En la sociedad brasileña actual existe una ola de
odio, de rabia y de desgarramiento que rara vez hemos tenido en nuestra
historia. Hemos llegado a un punto en que la mala voluntad generalizada impide
cualquier convergencia hacia una salida de la abrumadora crisis que afecta a
toda la sociedad.
Leonardo Boff / Servicios Koinonia
Immanuel Kant (1724-1804), el más riguroso pensador
de la ética en el Occidente moderno, en su Fundamentación para una metafísica
de las costumbres (1785) hizo una afirmación de importantes consecuencias: No
es posible pensar algo que, en cualquier lugar en el lugar del mundo e incluso
fuera de él, pueda ser tenido estrictamente como bueno sino la buena voluntad
(der Gute Wille) . Kant reconoce que cualquier proyecto ético tiene defectos.
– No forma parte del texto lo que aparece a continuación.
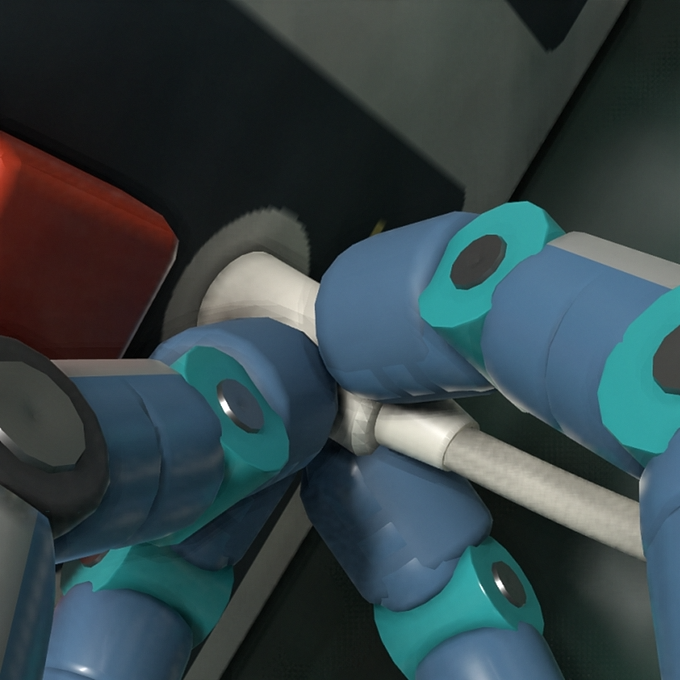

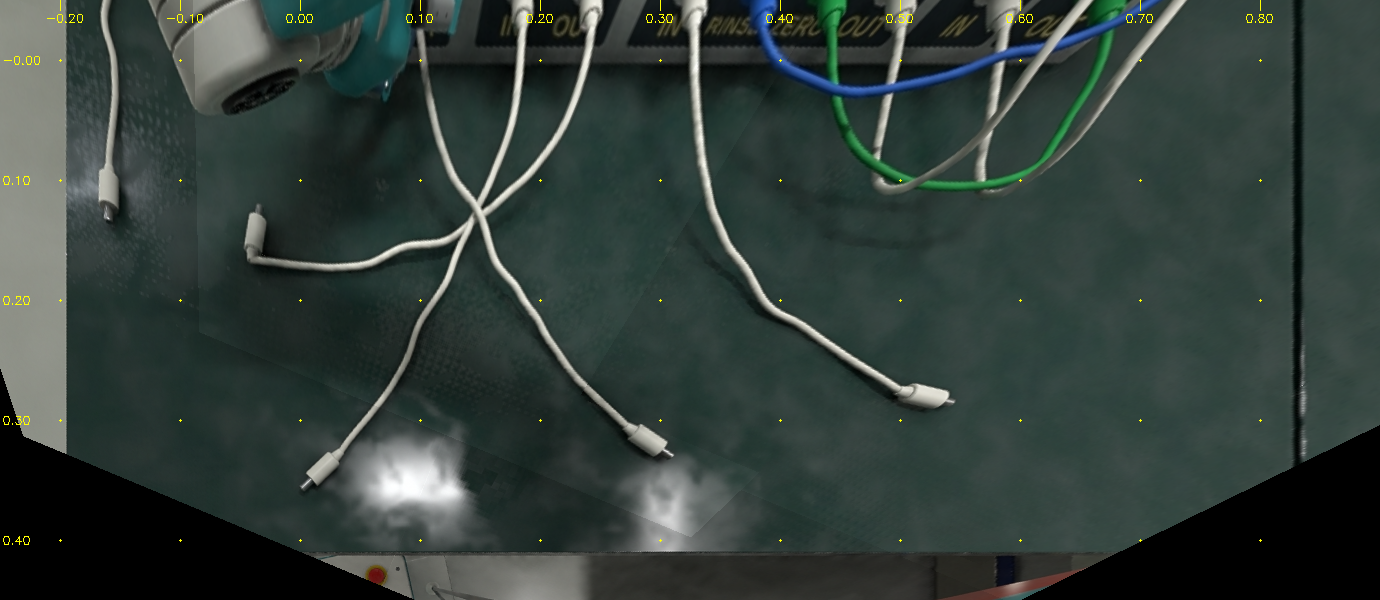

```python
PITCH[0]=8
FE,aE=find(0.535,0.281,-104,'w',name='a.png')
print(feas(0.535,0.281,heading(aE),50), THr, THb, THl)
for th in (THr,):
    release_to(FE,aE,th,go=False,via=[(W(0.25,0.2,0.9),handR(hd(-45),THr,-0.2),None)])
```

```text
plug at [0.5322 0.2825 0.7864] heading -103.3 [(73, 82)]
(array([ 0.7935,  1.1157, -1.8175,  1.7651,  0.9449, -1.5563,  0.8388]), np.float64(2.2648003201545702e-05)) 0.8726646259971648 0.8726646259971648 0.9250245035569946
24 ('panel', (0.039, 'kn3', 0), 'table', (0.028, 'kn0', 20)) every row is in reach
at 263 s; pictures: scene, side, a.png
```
Sin embargo, todos los proyectos tienen algo común que es la buena voluntad.
Traduciendo su difícil lenguaje: la buena voluntad es el único bien que es
solamente bueno y para el que no cabe hacer ninguna restricción. La buena
voluntad o es sólo buena o no es buena voluntad.
Esta es una verdad con serias consecuencias: Si la
buena voluntad no es la actitud previa a todo lo que pensamos y hacemos, será
imposible crear una base común que nos envuelva a todos. Si lo malicio todo, si
todo lo pongo bajo sospecha y ya no confío en nadie, será imposible construir
algo que congregue a todos. Dicho positivamente: sólo contando con la buena
voluntad de todos puedo construir algo bueno para todos. En momentos de crisis
como el nuestro, la buena voluntad es el factor principal de unión de todos
para una respuesta viable que supere la crisis.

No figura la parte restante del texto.